Microsoft Security Summit Was a Lot of Talk, Little Action

Windows Endpoint Security Ecosystem Summit

Microsoft held its high-profile Windows Endpoint Security Ecosystem Summit this week with Crowdstrike and other security vendors. Today, the software giant discussed what happened, but it doesn’t seem that much will come out of it, as there are very few specifics for a way forward.

“We want to thank every one of our summit attendees for dedicating their time to participating in these meaningful discussions,” Microsoft vice president David Weston writes. “The CrowdStrike incident in July underscored the responsibility security vendors have to drive both resiliency and agile, adaptive protection. And it was inspiring to see the engagement throughout the event’s agenda and activities.”

It would have been even more inspiring to have seen some cross-industry agreement and concrete improvements come out of the event. But that doesn’t seem to be the case.
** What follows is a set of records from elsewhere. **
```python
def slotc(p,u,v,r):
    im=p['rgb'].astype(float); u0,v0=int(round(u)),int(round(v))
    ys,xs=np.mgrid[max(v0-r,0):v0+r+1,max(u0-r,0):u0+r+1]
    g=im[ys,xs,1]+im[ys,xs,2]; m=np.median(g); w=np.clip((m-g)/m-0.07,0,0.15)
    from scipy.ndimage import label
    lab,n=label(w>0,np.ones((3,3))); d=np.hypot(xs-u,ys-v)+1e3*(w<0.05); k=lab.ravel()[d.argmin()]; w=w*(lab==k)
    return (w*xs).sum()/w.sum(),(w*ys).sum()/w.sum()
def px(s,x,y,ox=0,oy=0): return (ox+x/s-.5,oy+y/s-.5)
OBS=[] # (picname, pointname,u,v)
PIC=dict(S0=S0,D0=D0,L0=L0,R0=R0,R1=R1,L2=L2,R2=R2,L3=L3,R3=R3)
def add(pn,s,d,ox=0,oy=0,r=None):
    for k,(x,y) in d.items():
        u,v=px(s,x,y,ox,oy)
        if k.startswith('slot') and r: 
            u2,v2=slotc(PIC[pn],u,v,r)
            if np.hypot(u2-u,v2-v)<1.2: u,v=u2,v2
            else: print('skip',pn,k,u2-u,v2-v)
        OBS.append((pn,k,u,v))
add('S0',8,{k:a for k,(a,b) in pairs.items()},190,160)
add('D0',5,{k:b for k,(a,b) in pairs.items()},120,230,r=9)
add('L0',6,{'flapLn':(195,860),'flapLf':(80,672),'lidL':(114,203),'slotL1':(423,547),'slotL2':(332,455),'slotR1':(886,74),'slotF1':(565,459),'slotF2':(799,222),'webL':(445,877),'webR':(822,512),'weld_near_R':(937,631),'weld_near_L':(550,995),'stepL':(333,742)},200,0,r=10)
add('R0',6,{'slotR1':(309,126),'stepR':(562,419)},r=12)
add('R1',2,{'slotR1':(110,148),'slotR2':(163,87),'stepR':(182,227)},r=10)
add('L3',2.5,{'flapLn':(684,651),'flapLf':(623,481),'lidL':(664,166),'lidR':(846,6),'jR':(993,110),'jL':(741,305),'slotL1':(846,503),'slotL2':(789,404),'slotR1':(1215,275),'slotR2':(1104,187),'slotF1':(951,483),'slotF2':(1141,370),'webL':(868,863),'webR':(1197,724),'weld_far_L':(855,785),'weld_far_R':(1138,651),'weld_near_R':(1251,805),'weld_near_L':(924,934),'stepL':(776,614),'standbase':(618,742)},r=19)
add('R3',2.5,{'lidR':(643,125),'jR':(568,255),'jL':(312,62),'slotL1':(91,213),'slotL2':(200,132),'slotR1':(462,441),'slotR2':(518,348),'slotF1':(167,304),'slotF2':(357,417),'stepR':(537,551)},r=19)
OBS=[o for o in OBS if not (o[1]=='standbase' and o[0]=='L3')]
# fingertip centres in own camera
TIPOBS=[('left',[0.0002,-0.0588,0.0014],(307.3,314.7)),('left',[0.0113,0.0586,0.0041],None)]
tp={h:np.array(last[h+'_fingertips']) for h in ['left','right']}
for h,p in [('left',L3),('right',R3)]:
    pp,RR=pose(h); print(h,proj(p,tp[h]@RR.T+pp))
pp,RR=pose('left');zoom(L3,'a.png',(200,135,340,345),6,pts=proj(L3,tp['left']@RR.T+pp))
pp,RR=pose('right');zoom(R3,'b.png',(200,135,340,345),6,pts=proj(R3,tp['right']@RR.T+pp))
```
Instead, the attendees agreed only that their mutual customers benefit from a choice of security solutions and that sharing information about how their products function with each other is important.

They discussed “several opportunities” for improving the safety and security of those mutual customers.

Short term, Microsoft explained to the others how it employs Safe Deployment Practices (SDP) internally and how this might lead to a shared set of best practices. And they discussed how they could “increase testing of critical components, improve joint compatibility testing across diverse configurations, drive better information sharing on in-development and in-market product health, and increase incident response effectiveness with tighter coordination and recovery procedures.”

Longer term, Microsoft plans new platform capabilities and security baseline for Windows 11. The partners called on the company to make more security capabilities available outside the kernel. Doing so introduces performance and anti-tampering challenges, Weston noted, but Microsoft is committed to designing and developing a secure by design platform capability with input and collaboration from its partners. Whatever for that takes.

“We’re competitors, we’re not adversaries,” he said of Microsoft and the security vendors at the summit, which included representatives of Broadcom, Crowdstrike, ESET, SentinelOne, Sophos, Trellix, and Trend Micro. “The adversaries are the ones we need to protect the world from. We are grateful for the support and input from this community and excited about the conversations in progress and work we have ahead.”

Based on the Microsoft post, taking security protections entirely outside the Windows kernel may be impossible. This quote encapsulates the problem clearly.

“ESET supports modifications to the Windows ecosystem that demonstrate measurable improvements to stability, on [the] condition that any change must not weaken security, affect performance, or limit the choice of cybersecurity solutions,” a statement by the security company explains. “It remains imperative that kernel access remains an option for use by cybersecurity products to allow continued innovation and the ability to detect and block future cyberthreats. We look forward to the continued collaboration on this important initiative.”